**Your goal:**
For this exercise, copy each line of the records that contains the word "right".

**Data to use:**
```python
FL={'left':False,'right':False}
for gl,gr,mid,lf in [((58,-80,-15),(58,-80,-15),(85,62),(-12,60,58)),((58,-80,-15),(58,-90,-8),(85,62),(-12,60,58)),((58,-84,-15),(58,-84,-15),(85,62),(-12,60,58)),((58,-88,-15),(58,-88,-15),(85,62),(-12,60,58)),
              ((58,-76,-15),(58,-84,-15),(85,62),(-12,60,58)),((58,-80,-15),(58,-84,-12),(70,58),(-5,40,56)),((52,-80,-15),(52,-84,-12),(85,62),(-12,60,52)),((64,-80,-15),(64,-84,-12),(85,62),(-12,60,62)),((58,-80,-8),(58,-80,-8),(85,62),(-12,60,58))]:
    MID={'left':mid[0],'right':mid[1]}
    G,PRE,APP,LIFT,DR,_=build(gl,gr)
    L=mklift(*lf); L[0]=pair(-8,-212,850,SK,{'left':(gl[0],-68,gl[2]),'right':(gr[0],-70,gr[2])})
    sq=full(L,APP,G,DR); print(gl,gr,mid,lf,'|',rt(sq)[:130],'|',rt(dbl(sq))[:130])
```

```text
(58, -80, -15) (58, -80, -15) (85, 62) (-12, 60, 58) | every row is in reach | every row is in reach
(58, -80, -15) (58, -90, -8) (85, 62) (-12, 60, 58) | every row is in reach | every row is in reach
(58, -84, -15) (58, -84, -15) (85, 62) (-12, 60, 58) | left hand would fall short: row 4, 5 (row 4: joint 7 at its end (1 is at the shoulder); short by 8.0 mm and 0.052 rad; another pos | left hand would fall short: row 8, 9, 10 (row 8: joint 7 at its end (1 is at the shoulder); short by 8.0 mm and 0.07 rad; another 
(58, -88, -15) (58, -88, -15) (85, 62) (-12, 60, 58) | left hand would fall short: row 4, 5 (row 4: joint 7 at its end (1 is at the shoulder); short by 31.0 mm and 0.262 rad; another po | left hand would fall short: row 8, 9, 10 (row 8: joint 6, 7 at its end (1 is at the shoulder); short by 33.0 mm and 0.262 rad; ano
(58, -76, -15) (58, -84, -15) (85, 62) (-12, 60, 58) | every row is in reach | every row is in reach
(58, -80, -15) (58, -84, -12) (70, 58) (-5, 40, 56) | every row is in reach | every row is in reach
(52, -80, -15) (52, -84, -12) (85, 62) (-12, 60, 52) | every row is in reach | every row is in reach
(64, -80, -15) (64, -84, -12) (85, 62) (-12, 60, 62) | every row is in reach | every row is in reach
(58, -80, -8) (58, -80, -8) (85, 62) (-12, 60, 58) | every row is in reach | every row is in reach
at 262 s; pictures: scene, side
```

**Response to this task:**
FL={'left':False,'right':False}
    MID={'left':mid[0],'right':mid[1]}
    L=mklift(*lf); L[0]=pair(-8,-212,850,SK,{'left':(gl[0],-68,gl[2]),'right':(gr[0],-70,gr[2])})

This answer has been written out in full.